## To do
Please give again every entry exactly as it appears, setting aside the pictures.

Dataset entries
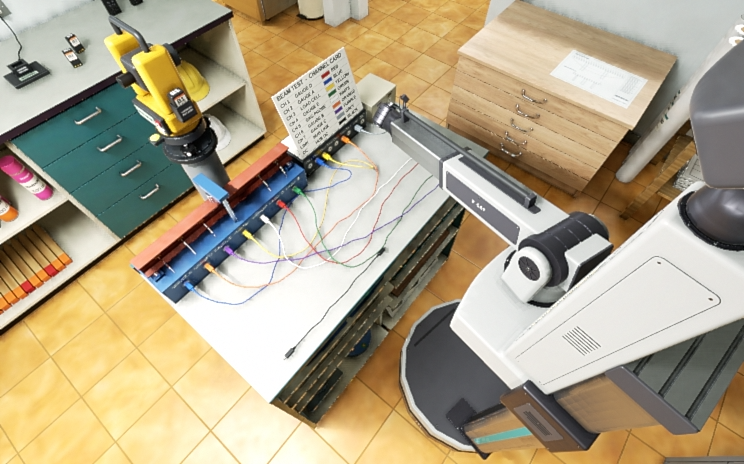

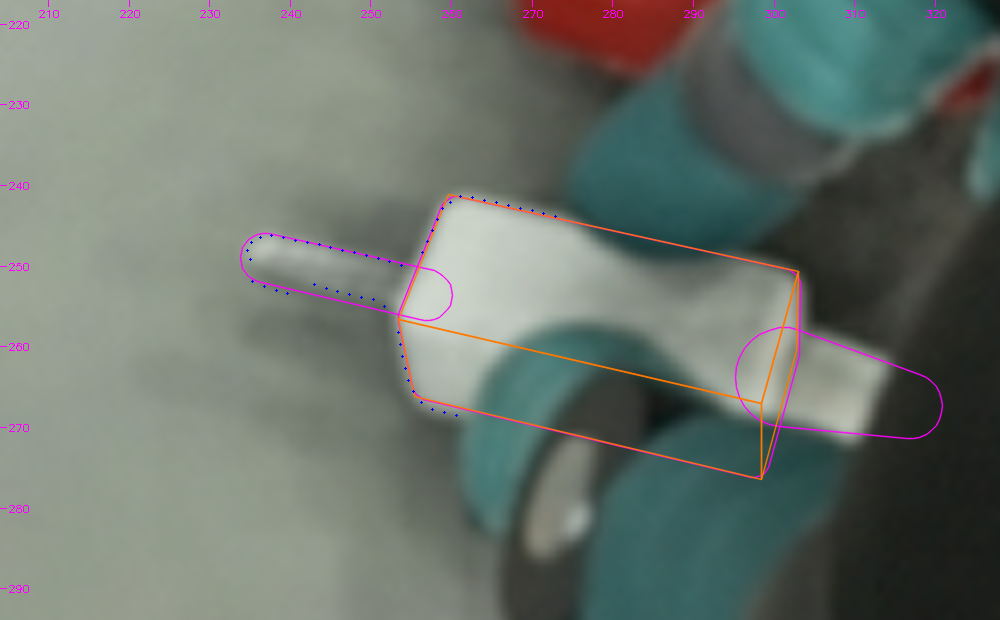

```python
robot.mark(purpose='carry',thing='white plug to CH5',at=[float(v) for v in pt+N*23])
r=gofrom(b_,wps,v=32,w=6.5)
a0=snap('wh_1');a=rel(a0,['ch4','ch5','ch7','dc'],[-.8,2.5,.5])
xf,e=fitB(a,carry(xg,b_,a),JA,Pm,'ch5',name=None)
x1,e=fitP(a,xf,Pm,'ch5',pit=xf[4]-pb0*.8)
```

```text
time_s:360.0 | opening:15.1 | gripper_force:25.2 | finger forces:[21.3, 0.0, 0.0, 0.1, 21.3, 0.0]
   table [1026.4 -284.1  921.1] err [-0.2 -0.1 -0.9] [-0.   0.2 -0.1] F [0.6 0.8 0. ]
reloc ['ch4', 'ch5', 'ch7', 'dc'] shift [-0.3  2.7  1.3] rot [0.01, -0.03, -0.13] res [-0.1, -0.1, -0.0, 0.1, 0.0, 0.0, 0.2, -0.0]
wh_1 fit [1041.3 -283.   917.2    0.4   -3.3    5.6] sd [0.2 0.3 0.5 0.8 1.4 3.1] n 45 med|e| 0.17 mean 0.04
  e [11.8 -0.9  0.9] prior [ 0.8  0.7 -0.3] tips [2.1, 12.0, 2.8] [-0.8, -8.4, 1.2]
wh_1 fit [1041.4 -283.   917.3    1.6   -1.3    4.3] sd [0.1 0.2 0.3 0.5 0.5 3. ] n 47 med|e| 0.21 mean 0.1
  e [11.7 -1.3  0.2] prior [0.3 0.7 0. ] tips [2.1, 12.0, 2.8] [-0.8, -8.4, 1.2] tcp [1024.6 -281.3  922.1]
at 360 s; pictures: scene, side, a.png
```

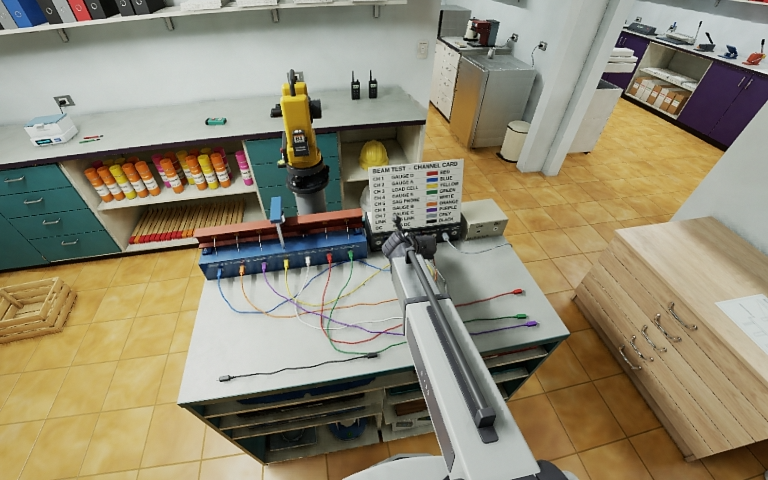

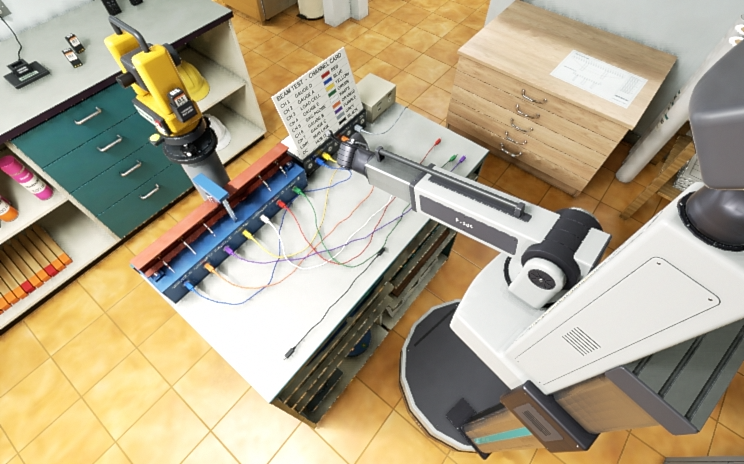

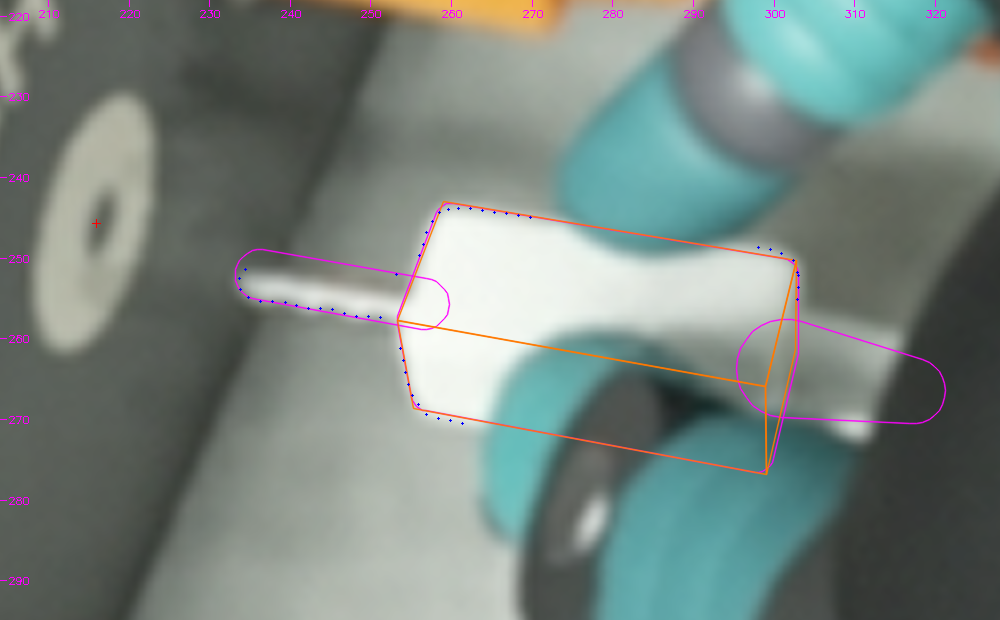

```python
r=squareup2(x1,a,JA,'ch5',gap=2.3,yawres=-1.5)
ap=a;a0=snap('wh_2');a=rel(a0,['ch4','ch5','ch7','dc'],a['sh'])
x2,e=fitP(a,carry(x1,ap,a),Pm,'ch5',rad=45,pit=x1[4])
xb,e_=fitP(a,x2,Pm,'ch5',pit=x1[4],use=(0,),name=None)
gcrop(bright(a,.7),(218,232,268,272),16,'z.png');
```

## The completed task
```python
robot.mark(purpose='carry',thing='white plug to CH5',at=[float(v) for v in pt+N*23])
r=gofrom(b_,wps,v=32,w=6.5)
a0=snap('wh_1');a=rel(a0,['ch4','ch5','ch7','dc'],[-.8,2.5,.5])
xf,e=fitB(a,carry(xg,b_,a),JA,Pm,'ch5',name=None)
x1,e=fitP(a,xf,Pm,'ch5',pit=xf[4]-pb0*.8)
```

```text
time_s:360.0 | opening:15.1 | gripper_force:25.2 | finger forces:[21.3, 0.0, 0.0, 0.1, 21.3, 0.0]
   table [1026.4 -284.1  921.1] err [-0.2 -0.1 -0.9] [-0.   0.2 -0.1] F [0.6 0.8 0. ]
reloc ['ch4', 'ch5', 'ch7', 'dc'] shift [-0.3  2.7  1.3] rot [0.01, -0.03, -0.13] res [-0.1, -0.1, -0.0, 0.1, 0.0, 0.0, 0.2, -0.0]
wh_1 fit [1041.3 -283.   917.2    0.4   -3.3    5.6] sd [0.2 0.3 0.5 0.8 1.4 3.1] n 45 med|e| 0.17 mean 0.04
  e [11.8 -0.9  0.9] prior [ 0.8  0.7 -0.3] tips [2.1, 12.0, 2.8] [-0.8, -8.4, 1.2]
wh_1 fit [1041.4 -283.   917.3    1.6   -1.3    4.3] sd [0.1 0.2 0.3 0.5 0.5 3. ] n 47 med|e| 0.21 mean 0.1
  e [11.7 -1.3  0.2] prior [0.3 0.7 0. ] tips [2.1, 12.0, 2.8] [-0.8, -8.4, 1.2] tcp [1024.6 -281.3  922.1]
at 360 s; pictures: scene, side, a.png
```




```python
r=squareup2(x1,a,JA,'ch5',gap=2.3,yawres=-1.5)
ap=a;a0=snap('wh_2');a=rel(a0,['ch4','ch5','ch7','dc'],a['sh'])
x2,e=fitP(a,carry(x1,ap,a),Pm,'ch5',rad=45,pit=x1[4])
xb,e_=fitP(a,x2,Pm,'ch5',pit=x1[4],use=(0,),name=None)
gcrop(bright(a,.7),(218,232,268,272),16,'z.png');
```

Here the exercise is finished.